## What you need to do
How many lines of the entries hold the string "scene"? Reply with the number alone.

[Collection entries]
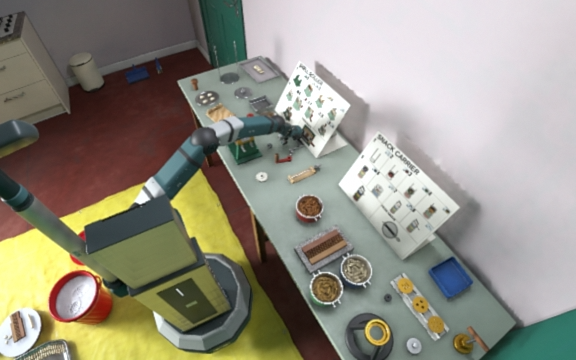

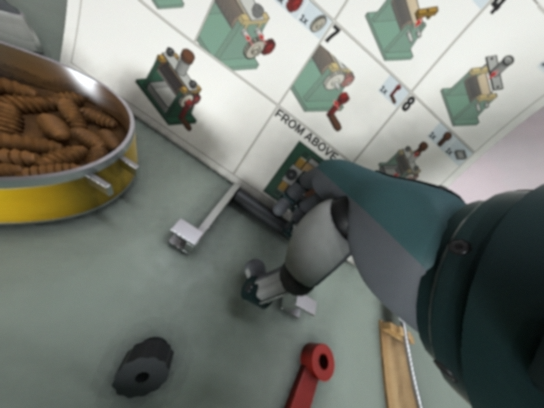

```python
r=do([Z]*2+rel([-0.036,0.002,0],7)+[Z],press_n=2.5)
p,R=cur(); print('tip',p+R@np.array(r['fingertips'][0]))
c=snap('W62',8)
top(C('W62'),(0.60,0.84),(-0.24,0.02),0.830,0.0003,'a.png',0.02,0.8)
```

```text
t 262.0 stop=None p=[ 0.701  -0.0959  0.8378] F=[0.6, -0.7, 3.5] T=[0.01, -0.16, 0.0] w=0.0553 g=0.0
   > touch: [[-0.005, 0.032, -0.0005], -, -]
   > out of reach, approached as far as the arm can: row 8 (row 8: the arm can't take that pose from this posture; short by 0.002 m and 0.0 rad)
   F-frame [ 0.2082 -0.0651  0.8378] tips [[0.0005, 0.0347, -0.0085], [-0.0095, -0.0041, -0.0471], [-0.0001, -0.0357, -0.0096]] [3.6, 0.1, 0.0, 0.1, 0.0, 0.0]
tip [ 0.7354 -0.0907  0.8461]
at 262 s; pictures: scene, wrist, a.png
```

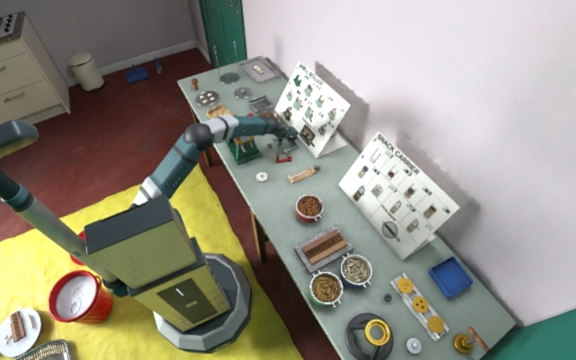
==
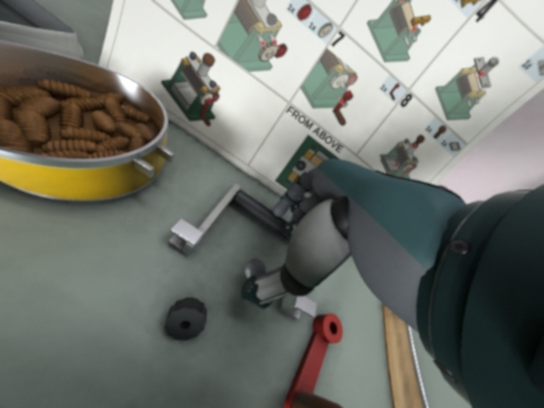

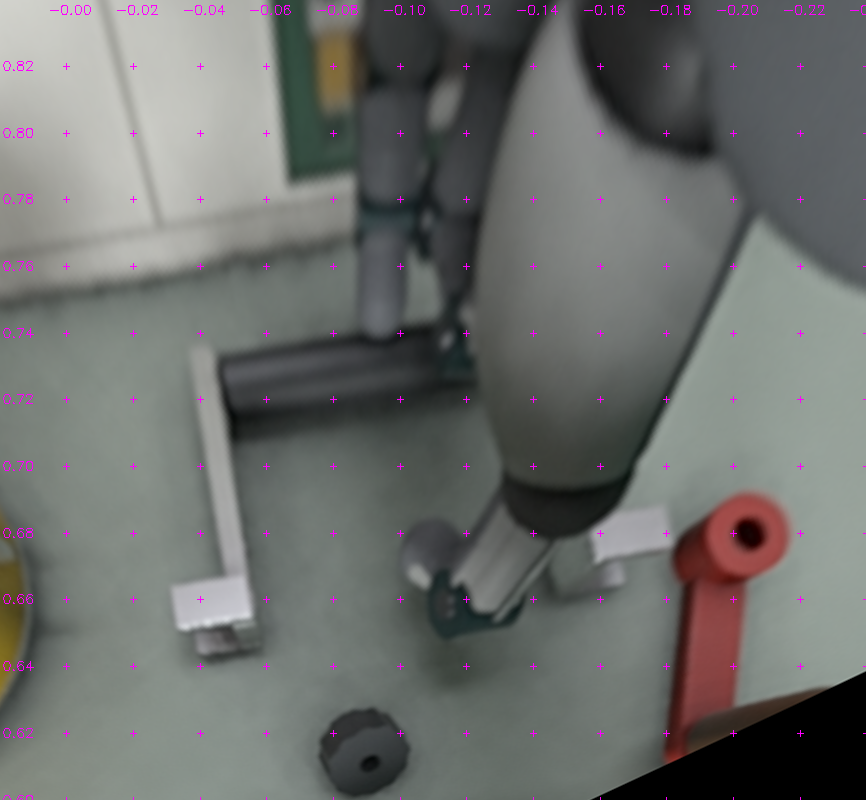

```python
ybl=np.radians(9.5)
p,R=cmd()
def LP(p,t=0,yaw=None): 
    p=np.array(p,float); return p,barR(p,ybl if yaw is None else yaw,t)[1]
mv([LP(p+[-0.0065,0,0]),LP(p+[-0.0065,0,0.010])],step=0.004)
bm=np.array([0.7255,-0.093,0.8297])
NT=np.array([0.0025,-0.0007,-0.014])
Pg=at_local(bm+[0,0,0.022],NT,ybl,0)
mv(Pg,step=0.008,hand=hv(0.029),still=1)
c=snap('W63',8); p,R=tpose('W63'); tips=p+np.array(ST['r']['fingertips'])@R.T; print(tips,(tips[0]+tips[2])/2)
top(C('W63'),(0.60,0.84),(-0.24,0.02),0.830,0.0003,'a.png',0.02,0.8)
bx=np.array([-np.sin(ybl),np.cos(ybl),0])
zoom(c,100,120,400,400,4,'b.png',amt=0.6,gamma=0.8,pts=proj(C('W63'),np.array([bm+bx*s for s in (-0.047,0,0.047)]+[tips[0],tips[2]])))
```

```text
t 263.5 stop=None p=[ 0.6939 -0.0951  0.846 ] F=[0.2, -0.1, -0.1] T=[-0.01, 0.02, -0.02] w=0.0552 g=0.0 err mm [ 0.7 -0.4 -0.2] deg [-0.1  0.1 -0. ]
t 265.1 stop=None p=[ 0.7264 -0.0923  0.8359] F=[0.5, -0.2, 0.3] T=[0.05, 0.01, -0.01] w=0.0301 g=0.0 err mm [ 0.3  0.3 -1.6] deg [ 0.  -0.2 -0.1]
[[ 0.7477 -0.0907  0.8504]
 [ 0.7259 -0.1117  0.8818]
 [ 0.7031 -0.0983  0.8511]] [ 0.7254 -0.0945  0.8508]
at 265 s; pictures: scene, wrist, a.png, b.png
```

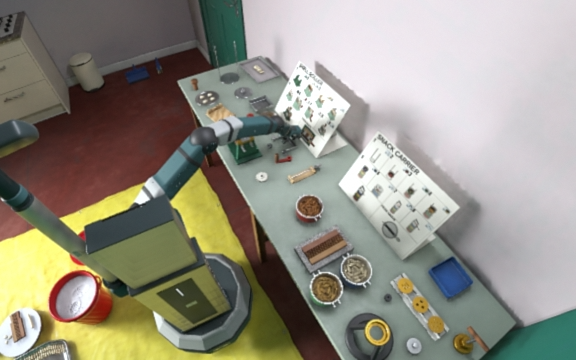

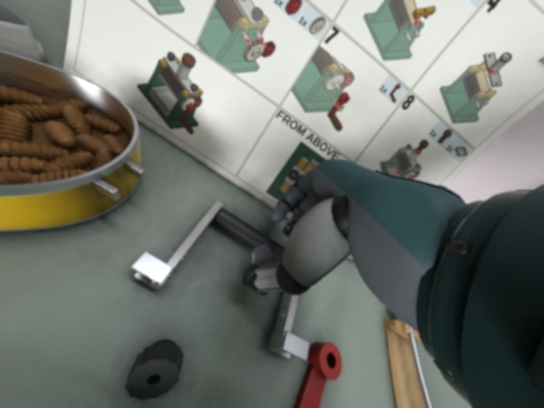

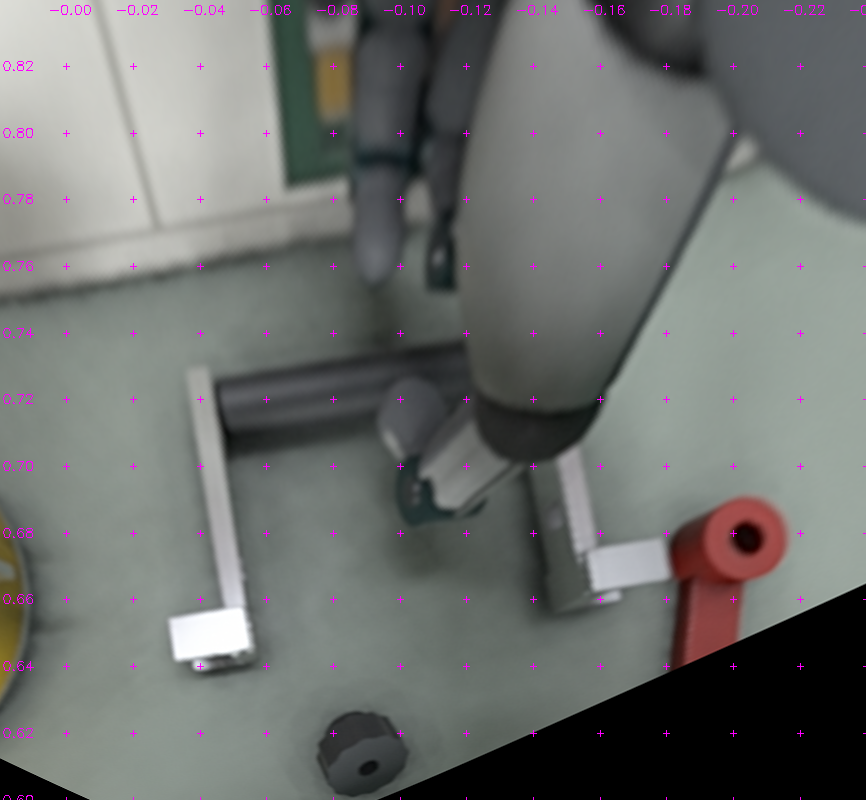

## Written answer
2